自律移動ロボからの環境センスデータで空調を制御する

現実世界の物事をコンピュータ上に再現する。デジタルツインにはあらゆる情報の集約と、適切な計画・連携・意思決定でのそれらの活用が求められるが、現状のデータは、センサ等の機器設置場所のものに限られてしまい、その収集にはコストも手間もかかる。

そこで、自律移動ロボット(AMR)を活用した移動センシングの仕組みで上記コストや手間を軽減でき、収集可能エリアを拡大できると考えたという。NTTデータは、三菱電機とともに、デジタル庁「デジタルツイン構築に関する調査研究」において、空間ID(参考:IPA資料)をキーにしたデータ流通の第一歩として、モビリティ+、NTTの技術を活用したAIによる空調自動制御(関連記事)を行う施設マネジメント実証を1月16日~27日に実施した。

NTTデータ品川ビル2階にて、温湿度センサ搭載ゴミ箱AMRを自律移動させ、収集した情報と時刻を空間IDにひもづけて基盤システムに連携した。収集データに来館者数、外気温、空調運転状況などの情報を追加し、AIによる空調制御シナリオ算出技術を活用して、消費エネルギーを抑えつつ温冷感指標が最適となる空調制御を実施した。

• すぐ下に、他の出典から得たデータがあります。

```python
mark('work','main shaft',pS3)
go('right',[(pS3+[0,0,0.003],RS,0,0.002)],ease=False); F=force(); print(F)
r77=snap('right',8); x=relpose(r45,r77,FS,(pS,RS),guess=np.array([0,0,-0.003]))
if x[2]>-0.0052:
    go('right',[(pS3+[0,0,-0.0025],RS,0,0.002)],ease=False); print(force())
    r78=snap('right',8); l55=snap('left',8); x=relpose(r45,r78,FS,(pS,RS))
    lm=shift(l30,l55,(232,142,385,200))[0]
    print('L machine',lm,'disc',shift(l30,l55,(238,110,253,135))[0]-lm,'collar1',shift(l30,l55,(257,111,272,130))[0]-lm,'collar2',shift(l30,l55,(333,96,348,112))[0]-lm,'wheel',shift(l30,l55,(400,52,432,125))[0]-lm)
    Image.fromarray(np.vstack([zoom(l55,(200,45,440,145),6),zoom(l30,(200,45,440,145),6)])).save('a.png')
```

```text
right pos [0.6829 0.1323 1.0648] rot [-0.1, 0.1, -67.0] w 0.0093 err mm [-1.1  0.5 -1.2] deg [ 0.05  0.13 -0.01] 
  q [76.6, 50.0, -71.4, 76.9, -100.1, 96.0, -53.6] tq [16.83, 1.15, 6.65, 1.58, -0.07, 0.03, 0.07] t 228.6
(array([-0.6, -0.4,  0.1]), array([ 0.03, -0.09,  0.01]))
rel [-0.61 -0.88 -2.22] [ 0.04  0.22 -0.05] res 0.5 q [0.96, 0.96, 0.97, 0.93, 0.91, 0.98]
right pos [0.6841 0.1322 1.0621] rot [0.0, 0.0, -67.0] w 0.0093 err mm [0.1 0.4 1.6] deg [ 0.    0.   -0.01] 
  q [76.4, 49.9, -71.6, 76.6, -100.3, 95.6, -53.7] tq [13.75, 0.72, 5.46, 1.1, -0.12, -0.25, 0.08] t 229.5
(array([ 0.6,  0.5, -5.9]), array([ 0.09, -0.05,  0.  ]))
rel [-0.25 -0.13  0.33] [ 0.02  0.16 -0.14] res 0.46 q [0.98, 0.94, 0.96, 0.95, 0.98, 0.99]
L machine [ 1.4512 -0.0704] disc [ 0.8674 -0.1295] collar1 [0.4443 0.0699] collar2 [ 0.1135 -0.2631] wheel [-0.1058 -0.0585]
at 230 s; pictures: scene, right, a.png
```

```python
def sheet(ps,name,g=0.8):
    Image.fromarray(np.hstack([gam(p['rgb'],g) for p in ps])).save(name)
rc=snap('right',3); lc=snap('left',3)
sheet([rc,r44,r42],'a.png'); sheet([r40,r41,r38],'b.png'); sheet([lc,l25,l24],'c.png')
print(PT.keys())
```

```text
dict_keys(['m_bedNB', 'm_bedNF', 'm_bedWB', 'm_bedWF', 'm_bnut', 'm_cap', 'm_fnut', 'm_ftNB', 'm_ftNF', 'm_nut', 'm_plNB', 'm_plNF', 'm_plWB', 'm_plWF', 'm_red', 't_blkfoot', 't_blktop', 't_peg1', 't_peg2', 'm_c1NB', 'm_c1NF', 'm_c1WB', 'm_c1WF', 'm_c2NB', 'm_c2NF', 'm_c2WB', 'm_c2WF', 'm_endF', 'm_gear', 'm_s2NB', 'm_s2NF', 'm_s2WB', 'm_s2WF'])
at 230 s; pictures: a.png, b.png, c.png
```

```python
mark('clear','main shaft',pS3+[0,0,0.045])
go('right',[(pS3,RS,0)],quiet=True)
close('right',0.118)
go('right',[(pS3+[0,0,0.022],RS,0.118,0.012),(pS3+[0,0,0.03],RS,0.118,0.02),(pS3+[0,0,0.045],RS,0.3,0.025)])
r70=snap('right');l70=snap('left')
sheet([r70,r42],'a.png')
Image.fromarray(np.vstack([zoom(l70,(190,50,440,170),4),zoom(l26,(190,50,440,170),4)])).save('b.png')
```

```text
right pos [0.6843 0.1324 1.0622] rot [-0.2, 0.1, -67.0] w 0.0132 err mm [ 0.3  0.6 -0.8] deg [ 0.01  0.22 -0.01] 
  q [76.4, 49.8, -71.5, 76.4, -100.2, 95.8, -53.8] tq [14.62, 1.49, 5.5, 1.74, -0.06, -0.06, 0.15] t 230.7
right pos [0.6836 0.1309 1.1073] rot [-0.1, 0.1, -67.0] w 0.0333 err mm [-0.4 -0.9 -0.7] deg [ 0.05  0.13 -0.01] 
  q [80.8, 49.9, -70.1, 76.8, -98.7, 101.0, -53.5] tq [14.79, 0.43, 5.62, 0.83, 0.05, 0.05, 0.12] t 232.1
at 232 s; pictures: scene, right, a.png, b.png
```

ゴミ箱AMRは走行用に施設の点群データを収集している。施設美化の用途に加えて、温湿度データ収集・AI空調制御最適化にも活用される。実証の結果、固定センサデータで稼働した場合と同等のシナリオが生成でき、移動センシングのデータでも問題なく空調制御の稼働できることが確認できた。今回のユースケースでは場所が固定されないゴミ箱で施設をクリーンに保ちつつ、AIによる空調自動制御で施設の負荷軽減にも寄与していくという。

同社は上記実証を通じて得られた知見をもとに、デジタルツインの社会実装実現に向けたユースケースの創出などを推進し、空間IDの活用を含めてグループで推進する「4Dデジタル基盤®」を実現し、社会課題の解決に貢献していく構えだ。